Desafios das coberturas vacinais são apresentados no 15º Simpósio Brasileiro de Vacinas

Para debater os desafios das coberturas vacinais no País, o 15º Simpósio Brasileiro de Vacinas, que acontece nesta semana em Aracajú (SE), recebeu como palestrante a dra. Ana Goretti Maranhão, do Programa Nacional de Imunizações (PNI) do Ministério da Saúde. Durante sua conferência, ministrada nesta quinta-feira (16), apresentou os atuais índices de imunizações no País, com ênfase nas possíveis causas que têm contribuído para a baixa cobertura vacinal.

De acordo com a dra. Ana Goretti, é preciso reforçar as estratégias de adesão para que o sucesso do PNI seja mantido, em especial entre as crianças. "A partir de 2016, ficou mais evidente uma redução progressiva da cobertura de diferentes vacinas do calendário infantil, entre elas, sarampo, poliomielite e tríplice viral. Em 2018, a situação se agravou e nenhuma das imunizações atingiu a meta, com exceção da BCG", alertou.

Segundo os dados mais recentes do Programa, cerca 35% dos municípios brasileiros, espalhados por todas as cinco regiões do País, apresentam uma cobertura abaixo de 70% para todas as vacinas. Além disso, imunizações que deveriam ser aplicadas concomitantemente têm demonstrado diferente níveis de cobertura.

PAPEL DO PEDIATRA – Em sua fala, a dra. Ana Goretti ressaltou a importância dos pediatras e demais profissionais de saúde prescreverem as vacinas a seus pacientes e familiares, uma vez que a recomendação enfática do médico é um dos fatores mais importantes para a adesão da população.

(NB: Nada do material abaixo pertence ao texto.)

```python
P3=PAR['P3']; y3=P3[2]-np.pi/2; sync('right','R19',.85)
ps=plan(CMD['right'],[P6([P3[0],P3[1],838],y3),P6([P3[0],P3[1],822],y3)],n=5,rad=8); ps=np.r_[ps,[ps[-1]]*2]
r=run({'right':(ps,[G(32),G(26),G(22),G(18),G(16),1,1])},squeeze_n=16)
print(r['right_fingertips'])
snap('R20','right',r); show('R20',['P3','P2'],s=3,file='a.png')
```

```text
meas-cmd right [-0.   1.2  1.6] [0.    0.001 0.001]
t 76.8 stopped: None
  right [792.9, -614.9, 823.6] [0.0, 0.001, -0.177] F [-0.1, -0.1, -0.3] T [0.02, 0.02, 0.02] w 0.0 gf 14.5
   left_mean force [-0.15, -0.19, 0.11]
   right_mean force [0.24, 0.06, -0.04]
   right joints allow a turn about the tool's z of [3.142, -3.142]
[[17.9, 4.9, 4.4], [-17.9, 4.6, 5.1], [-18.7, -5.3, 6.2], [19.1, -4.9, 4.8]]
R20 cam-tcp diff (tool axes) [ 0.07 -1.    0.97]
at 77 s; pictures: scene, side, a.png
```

Para a dra. Ana Goretti, o passo mais importante é ampliar a divulgação sobre a relevância das vacinas por meio do engajamento conjunto de médicos, Poder Público e toda a sociedade. "É fundamental que o Governo dê continuidade aos investimentos para capacitar as equipes e que as campanhas sejam assumidas como responsabilidade de todos", concluiu.

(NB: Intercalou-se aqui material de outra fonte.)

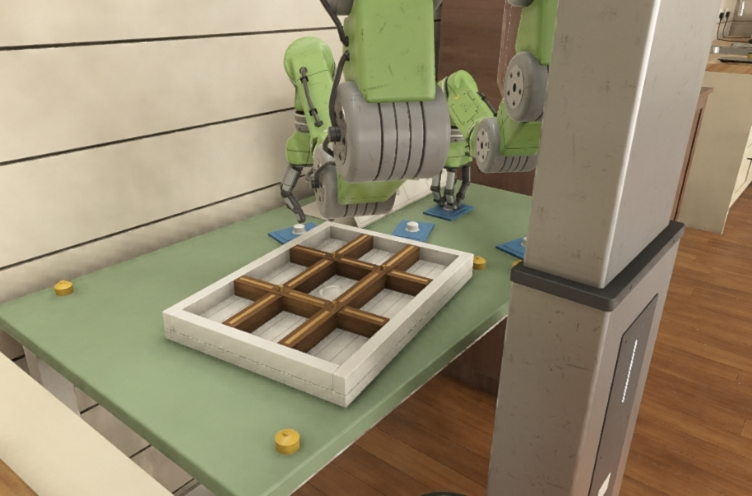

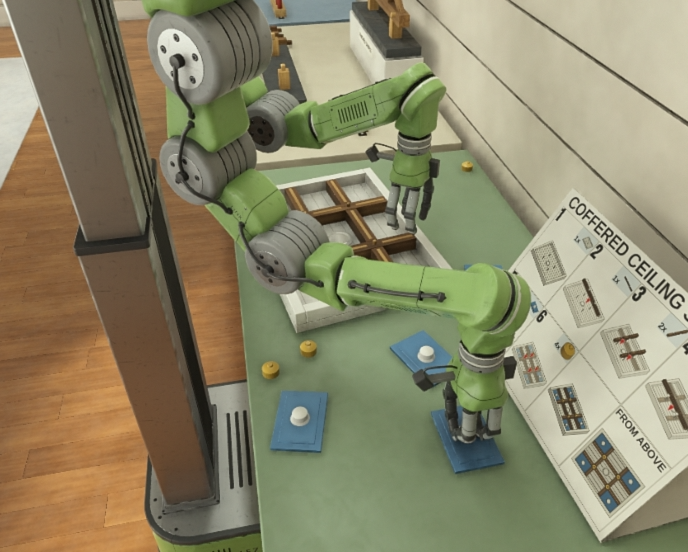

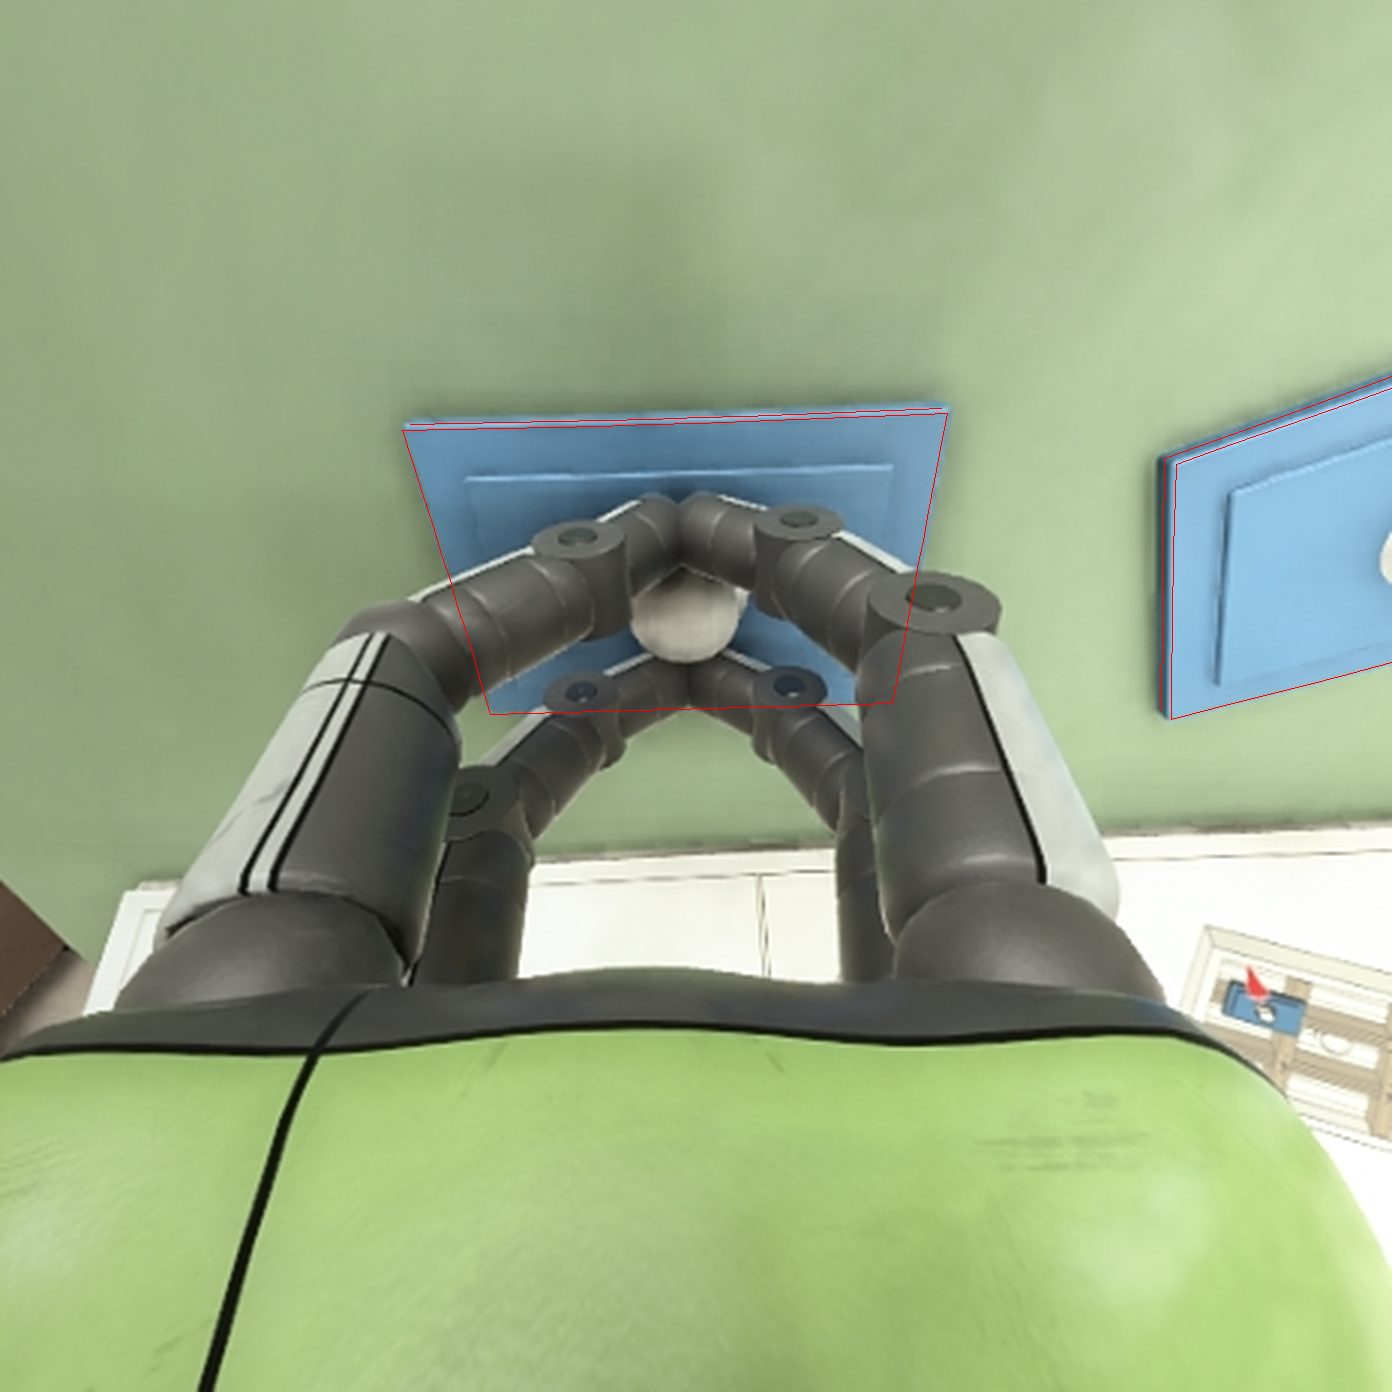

MULTIFATORES – "As causas desse problema são variadas. Ao longo dos anos, o próprio sucesso do PNI acabou fazendo com que as pessoas esquecessem da gravidade das doenças infectocontagiosas e, por isso, parte da população tem negligenciado as vacinas. Há também em menor escala a ação de grupos antivacina, que disseminam informações falsas e reforçam alguns boatos", afirmou.

Além disso, para a especialista, parte do problema também está relacionado à falta de adaptação dos municípios ao novo Sistema de Informações do PNI, que ainda está em fase de implementação, dificultando assim o registro de todas as aplicações.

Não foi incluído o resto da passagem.